Андрей Ветер. Голос бездны
Ой вези ж мене iз дому,
Де багацько грому, грому…
Выстрелы
– Чего там… – начал было говорить человек, лежавший шагах в десяти от Потанина.
– Цыц! – едва слышно отозвался Потанин.
Потанин был мужик пятидесяти лет, плечистый, седовласый не по годам, с хитринкой в глазах, любитель посмеяться и потравить анекдоты в кругу семьи. Но сейчас, когда он лежал в засаде, в нём не осталось и намёка на человека, который умеет веселиться. Он сделался похож на дикого лесного зверя, блестящие глаза сощурились, нос заострился и будто вытянулся вперёд, вбирая в себя все запахи пробуждавшейся тайги, губы изредка подёргивались, словно Потанин хотел оскалиться по-звериному но всякий раз осаживал себя. На его небритом лице сидели комары, но человек не обращал на них внимания, словно их вовсе не существовало. Его глаза остро всматривались в тропинку, убегавшую круто вниз.
Месяцев пять Потанин старался взять братьев Коршуновых, промышлявших браконьерством. Забитым ими оленям и лосям не было числа. Коршуновы славились своим неуёмным нравом, наглостью, жестокостью и хитростью. Ходили слухи, что на их счету были не только звери, но и несколько человеческих жизней, так как в пылу пьяных ссор они многим угрожали расправой. «Вот, мать твою, попадись ты нам на тропе, ужо по-другому поговорим!» Три человека, которым угрожали Коршуновы, исчезли вскоре после ссоры, но никаких доказательств, что они убиты, не было. Тайга огромна, в ней многие теряются легко.
И вот Потанин вычислил Коршуновых.

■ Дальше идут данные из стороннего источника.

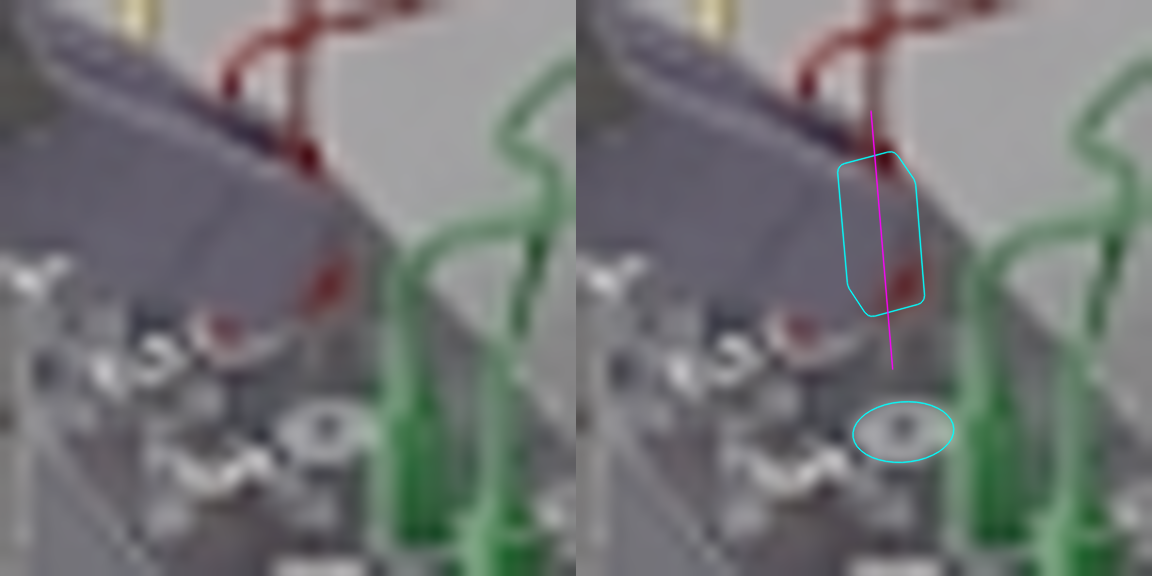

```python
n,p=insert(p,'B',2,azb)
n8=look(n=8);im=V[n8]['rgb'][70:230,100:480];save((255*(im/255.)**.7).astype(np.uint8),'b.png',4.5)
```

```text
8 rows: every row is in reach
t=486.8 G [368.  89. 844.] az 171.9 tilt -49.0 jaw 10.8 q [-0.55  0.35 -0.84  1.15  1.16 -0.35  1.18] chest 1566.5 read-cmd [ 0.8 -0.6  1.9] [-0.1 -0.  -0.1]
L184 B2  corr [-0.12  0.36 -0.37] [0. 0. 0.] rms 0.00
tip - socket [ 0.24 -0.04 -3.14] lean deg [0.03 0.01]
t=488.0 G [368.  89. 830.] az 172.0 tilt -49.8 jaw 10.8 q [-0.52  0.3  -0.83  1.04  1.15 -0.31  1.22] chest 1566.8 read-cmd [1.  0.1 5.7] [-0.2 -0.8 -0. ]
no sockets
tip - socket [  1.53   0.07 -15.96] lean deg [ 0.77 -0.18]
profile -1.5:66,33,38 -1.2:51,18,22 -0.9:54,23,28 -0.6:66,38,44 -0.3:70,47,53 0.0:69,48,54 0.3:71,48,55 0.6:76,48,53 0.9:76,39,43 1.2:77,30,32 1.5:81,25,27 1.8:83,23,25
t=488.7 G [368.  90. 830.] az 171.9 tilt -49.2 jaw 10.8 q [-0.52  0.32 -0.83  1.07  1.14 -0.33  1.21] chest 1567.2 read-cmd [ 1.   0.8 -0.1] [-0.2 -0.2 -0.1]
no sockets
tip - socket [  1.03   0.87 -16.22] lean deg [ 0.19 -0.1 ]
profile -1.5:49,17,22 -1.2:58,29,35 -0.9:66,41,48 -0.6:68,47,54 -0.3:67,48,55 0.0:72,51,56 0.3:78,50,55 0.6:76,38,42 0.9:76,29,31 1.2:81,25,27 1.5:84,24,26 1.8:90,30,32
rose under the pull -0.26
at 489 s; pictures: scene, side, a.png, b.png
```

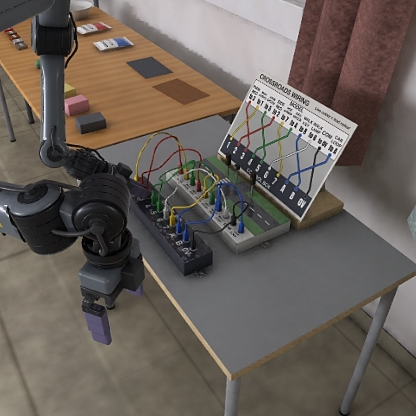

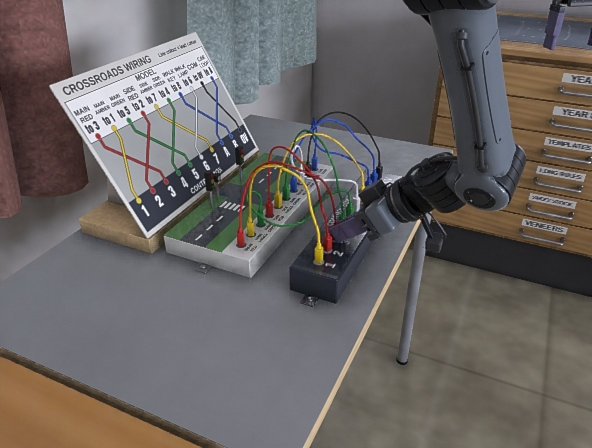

Егерь он был опытный, места знал хорошо. А тут милиция схватила беглого уголовника по кличке «Медуха», который поддерживал с Коршуновыми тесные отношения, и Медуха вскоре рассказал, где следовало искать знаменитых браконьеров.
Теперь Потанин и два милиционера лежали в засаде.
Коршуновы появились внезапно, словно из-под земли. Когда до них оставалось не более десяти шагов, Иван Потанин резко встал и крикнул:
– Павел! Бросай ружьё!
– Ванька! – вырвался у ближайшего из братьев Коршуновых возглас удивления. – Ах язва!
Коршунов увидел направленную на него винтовку и дёрнулся в сторону с тропы, на ходу срывая с плеча двустволку. Он выстрелил почти не глядя, но за белёсым облаком дыма, заполонившего пространство, увидел, что Потанин качнулся и отступил.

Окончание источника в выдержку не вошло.